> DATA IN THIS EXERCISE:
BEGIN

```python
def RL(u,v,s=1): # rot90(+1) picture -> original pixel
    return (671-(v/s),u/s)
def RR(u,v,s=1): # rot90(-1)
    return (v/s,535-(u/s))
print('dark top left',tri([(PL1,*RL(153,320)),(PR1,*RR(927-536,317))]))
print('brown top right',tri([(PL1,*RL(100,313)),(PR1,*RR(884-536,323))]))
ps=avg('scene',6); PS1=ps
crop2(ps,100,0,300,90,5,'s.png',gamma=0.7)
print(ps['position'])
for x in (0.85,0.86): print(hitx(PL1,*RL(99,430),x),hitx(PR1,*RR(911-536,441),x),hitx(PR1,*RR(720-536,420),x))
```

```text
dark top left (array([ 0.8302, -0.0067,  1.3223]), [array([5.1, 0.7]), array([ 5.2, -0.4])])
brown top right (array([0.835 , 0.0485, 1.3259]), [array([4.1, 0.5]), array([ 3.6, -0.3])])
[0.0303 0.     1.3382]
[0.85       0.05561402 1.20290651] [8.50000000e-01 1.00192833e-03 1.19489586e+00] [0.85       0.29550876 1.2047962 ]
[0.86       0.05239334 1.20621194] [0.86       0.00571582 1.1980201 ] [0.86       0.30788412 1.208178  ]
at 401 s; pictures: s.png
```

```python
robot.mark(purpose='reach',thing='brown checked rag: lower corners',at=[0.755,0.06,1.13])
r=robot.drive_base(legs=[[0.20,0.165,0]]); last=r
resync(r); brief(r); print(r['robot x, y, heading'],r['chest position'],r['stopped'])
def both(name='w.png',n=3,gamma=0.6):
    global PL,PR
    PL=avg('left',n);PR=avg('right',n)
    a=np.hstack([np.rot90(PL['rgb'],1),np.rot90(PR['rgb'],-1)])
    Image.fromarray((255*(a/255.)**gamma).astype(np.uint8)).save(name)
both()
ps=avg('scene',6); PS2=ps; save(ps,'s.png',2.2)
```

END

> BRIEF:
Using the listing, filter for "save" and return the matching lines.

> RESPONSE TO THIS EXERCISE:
    Image.fromarray((255*(a/255.)**gamma).astype(np.uint8)).save(name)
ps=avg('scene',6); PS2=ps; save(ps,'s.png',2.2)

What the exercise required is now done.